Term; Termination; Rights on Termination . The
term of this Agreement shall begin on the date hereof and shall
continue until December 31, 2011 (the “ Initial Term
”) and, unless terminated as herein provided, shall be
automatically renewed at the end of the Initial Term for a period
of one (1) year and thereafter for successive one (1) year terms
(each such one (1) year term, a “ Renewal Term
”), on the same terms and conditions contained herein with
such changes, additions, deletions or modifications as may be
agreed to in writing by Executive and the Company (the
Initial Term and each Renewal Term, each a “ Term
”), until either party notifies the other party in writing at
least one hundred twenty (120) days prior to the expiration of the
then current Term that he or it does not want the Term to so renew.
It is acknowledged and understood that this Agreement shall remain
in full force and effect during any notice period until the actual
termination date hereof, subject to the terms hereof. This
Agreement and Executive’s employment may be terminated in any
one of the following ways:
(a)
Death . Executive’s employment
hereunder shall immediately terminate upon his death, and the
Company shall pay to Executive’s estate (i) all Base Salary
earned as of the date of his death but unpaid, (ii) Bonus amounts,
if any, earned as of the date of his death but unpaid and (iii) all
other unpaid benefits from the period prior to the date of his
death.
(b)
Disability
. If, as a result of the
Executive’s incapacity due to physical or mental illness, the
Executive shall not have performed his duties hereunder on a
full-time basis for three (3) consecutive months or for one hundred
twenty (120) days in any twelve (12) month period, the
Executive’s employment under this Agreement may be terminated
by the Company upon ten (10) days written notice if Executive is
unable to resume his full time duties at the conclusion of such
notice period. The Executive’s compensation during
any period of disability prior to the effective date of such
termination shall be the amounts normally payable to him in
accordance with his then current annual Base Salary, reduced by the
amounts of disability pay, if any, paid to the Executive under any
Company disability program.
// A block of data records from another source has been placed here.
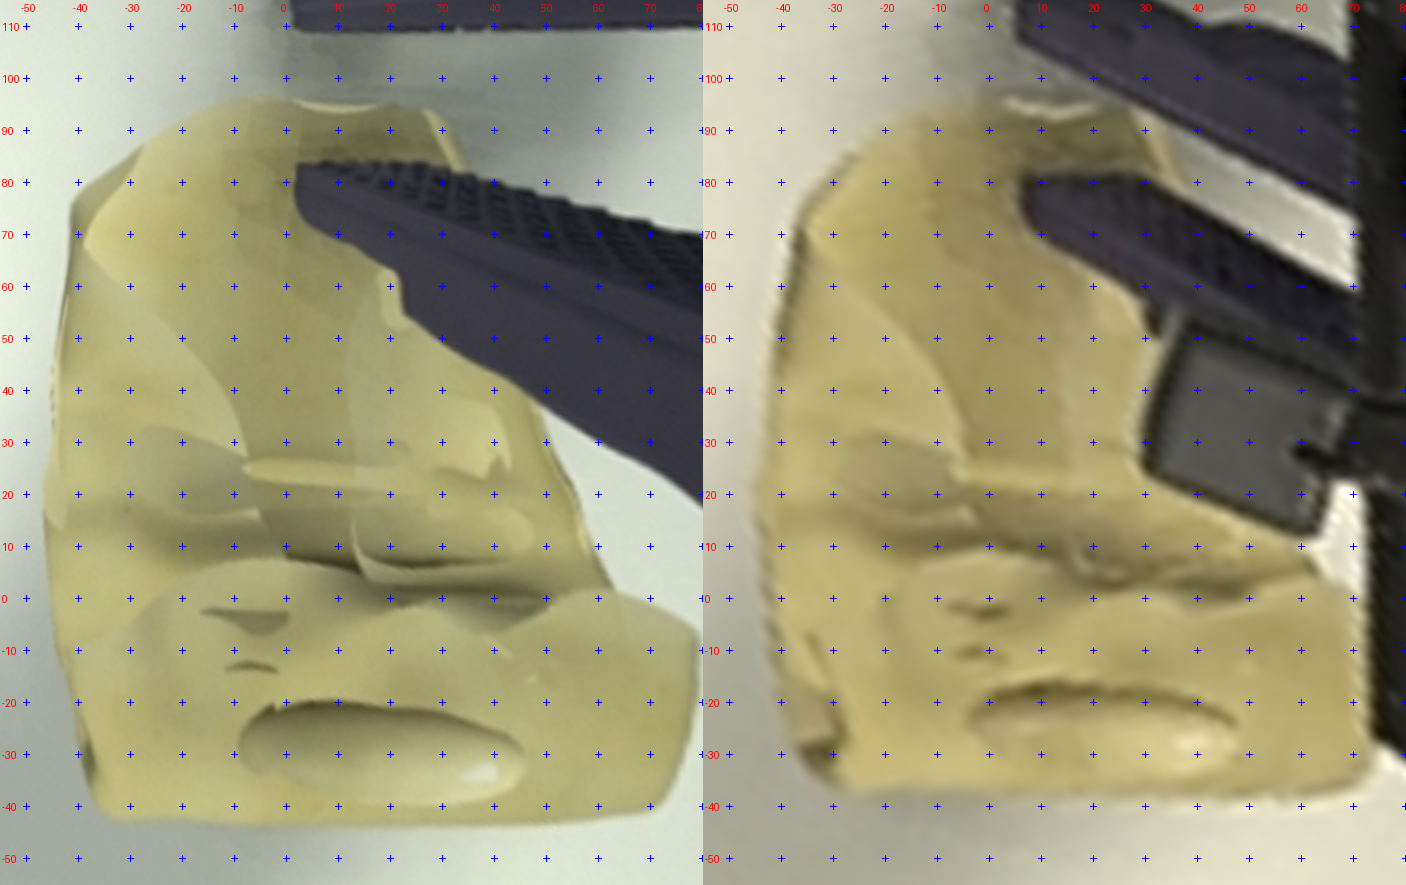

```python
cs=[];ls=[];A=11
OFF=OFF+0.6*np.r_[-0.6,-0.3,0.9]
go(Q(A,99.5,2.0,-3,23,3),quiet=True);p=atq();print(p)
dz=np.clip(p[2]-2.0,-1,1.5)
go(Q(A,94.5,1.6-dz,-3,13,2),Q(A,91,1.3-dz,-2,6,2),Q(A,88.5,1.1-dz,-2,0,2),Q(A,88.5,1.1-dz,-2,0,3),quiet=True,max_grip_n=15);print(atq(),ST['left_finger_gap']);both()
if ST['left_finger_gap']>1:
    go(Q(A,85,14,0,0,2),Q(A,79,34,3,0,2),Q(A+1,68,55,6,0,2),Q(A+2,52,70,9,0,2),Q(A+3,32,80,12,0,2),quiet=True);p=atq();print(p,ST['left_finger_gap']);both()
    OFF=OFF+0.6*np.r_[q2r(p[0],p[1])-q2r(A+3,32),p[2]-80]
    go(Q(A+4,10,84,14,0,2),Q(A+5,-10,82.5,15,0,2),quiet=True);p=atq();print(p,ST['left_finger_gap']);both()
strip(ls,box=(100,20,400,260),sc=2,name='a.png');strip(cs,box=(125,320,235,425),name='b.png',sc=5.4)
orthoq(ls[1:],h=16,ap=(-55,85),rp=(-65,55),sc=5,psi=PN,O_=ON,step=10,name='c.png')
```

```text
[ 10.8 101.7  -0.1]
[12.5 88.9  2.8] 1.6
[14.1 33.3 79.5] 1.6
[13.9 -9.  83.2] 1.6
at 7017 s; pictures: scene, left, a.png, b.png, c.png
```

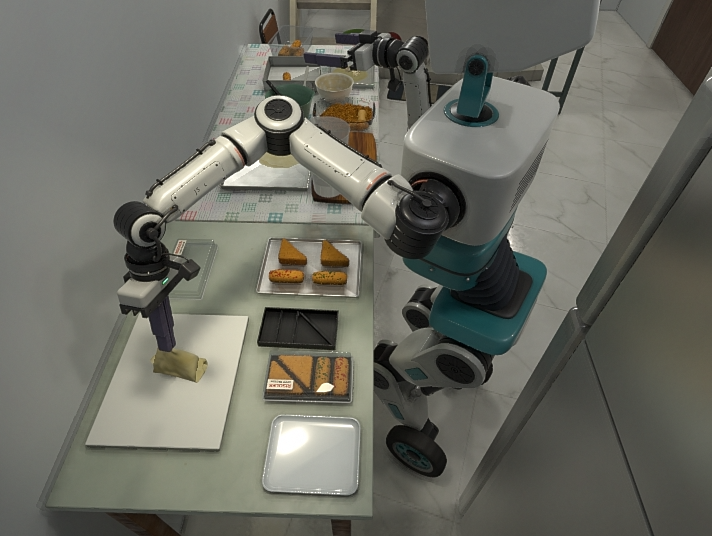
The Executive shall not be entitled to
any further salary or other compensation from the Company for any
period subsequent to the effective date of such termination, except
for (i) all Base Salary earned as of the date of such termination
but unpaid, (ii) Bonus amounts, if any, earned as of the date of
his termination but unpaid, (iii) all other unpaid benefits from
the period prior to the date of such termination, and (iv) any
other pay and benefits, if any, in accordance with then existing
severance policies of the Company and Company benefit
plans.
(c)
Termination by Company
.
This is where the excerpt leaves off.